Almost ancient is probably the same story for my tube bender. I have the old-school JD2 Mechanical Tube Bender. But this simple machine should last forever.

Woodward Fab mechanical tube bender.
These simple, mechanical tube benders will last forever. And over 5 years in storage in my case.

What I can’t seem to find is my welding mask (I have 2), my tube notcher, and my tube tracer.

The welding mask is easy. I have been hearing really good things about Yes Welder, so I will be giving one of their large-view, auto-dimming welding helmets a try. The one I am getting is the M800H-Q. It’s two dollars more than the base model, but I think the carbon fiber look is worth it.

YESWELDER Large Viewing Screen 3.93"X3.66" True Color Solar Power Auto Darkening Welding Helmet, 4 Arc Sensor Wide Shade 4/5-9/9-13 for TIG MIG Arc Weld Grinding Welder Mask LYG-M800H-Q
This Yes Welder mask looks to be a good all-purpose welding mask at a good price.

I opted for the Speedway Motors unit for the tube notcher. There are many knockoff tube notchers. A reputable name makes sense, as knockoff tube notchers can produce mixed results.

Speedway Motors tube notcher for the exo car roll cage build.
Tube notcher quality is inconsistent, so I opted for a reputable name: Speedway Motors.

The tube tracer makes transferring the notch to be cut to the tube end super easy. I purchased a 1.5″ tracer from Centurial Inc.

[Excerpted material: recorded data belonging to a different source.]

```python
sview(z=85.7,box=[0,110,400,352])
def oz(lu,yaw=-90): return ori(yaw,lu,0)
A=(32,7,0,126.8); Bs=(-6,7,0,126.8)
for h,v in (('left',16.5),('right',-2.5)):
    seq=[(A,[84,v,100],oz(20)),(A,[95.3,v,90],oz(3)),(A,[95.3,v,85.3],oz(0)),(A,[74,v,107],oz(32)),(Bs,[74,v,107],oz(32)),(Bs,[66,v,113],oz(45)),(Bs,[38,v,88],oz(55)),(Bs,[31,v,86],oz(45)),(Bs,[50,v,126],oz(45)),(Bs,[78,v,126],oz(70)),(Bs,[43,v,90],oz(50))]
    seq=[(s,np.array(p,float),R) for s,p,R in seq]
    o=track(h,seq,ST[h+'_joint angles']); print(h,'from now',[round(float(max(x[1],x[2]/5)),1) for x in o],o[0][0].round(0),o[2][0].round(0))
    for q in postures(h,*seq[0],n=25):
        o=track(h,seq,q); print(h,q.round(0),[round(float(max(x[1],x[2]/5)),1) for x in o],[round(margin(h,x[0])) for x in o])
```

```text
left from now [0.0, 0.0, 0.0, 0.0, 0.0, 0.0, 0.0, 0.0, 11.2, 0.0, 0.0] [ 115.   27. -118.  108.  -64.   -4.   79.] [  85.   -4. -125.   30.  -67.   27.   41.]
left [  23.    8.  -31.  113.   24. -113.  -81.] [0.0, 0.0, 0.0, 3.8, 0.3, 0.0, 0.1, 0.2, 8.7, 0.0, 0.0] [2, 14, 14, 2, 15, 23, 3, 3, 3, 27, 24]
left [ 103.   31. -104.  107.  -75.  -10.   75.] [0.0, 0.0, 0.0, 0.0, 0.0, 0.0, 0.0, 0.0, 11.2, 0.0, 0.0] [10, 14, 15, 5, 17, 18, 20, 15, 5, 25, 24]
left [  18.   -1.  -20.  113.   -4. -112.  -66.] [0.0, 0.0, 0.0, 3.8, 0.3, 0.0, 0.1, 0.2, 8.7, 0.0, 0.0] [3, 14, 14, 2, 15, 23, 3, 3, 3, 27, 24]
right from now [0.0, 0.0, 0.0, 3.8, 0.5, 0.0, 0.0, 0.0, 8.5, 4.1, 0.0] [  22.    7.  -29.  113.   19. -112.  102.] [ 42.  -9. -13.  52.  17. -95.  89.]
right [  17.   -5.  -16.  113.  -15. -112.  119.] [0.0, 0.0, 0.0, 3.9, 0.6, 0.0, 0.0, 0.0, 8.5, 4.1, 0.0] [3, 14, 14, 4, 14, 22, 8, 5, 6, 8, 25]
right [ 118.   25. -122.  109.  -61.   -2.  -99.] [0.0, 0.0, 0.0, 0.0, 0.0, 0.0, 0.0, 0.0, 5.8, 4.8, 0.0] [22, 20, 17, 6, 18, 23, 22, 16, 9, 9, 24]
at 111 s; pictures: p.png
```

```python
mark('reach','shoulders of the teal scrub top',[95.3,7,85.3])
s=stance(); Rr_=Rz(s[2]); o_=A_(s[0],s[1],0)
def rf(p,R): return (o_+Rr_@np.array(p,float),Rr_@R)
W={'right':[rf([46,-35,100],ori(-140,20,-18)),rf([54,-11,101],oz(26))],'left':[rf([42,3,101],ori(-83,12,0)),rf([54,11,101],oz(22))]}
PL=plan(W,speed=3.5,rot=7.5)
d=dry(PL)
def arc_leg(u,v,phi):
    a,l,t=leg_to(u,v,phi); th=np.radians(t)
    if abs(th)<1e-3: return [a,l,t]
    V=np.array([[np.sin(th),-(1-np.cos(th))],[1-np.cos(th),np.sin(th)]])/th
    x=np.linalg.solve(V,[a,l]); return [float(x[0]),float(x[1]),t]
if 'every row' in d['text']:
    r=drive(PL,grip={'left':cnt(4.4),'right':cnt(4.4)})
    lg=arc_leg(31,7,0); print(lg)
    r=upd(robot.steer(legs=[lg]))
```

Notch tracer by centurial inc.
The notch tracer makes tube fitting infinitely easier. This unit is from Centurial Inc. and costs $40 for the 1.5″ unit.

Misc and Next Step

As I move forward with the roll cage fabrication on the exo car, I will use other miscellaneous items. These will be discussed briefly as they come up. For instance, various measuring tools, grinders, presses, vices, etc., will come into play.

One of the first tasks I have done, and outside the scope of this post, is to set up and control my work area. This isn’t the first mention, but my workspace is a concrete pad under a covered deck. Since we live on a mountain, strong winds are common, and when combined with rain, it is very easy for the work area to get wet. In preparation for the next steps, I constructed a wall with old plywood along the exposed end of the workspace to keep the water out.

Another great thing about living in the country is being the carpenter, plumber, and electrician. So, I have also installed a dedicated 220v 30 Amp circuit for the welder.

Now that everything is set up, I am off to pick up the roll cage tubing, practice my welding a little bit, and start the fabrication once the rest of the tools arrive.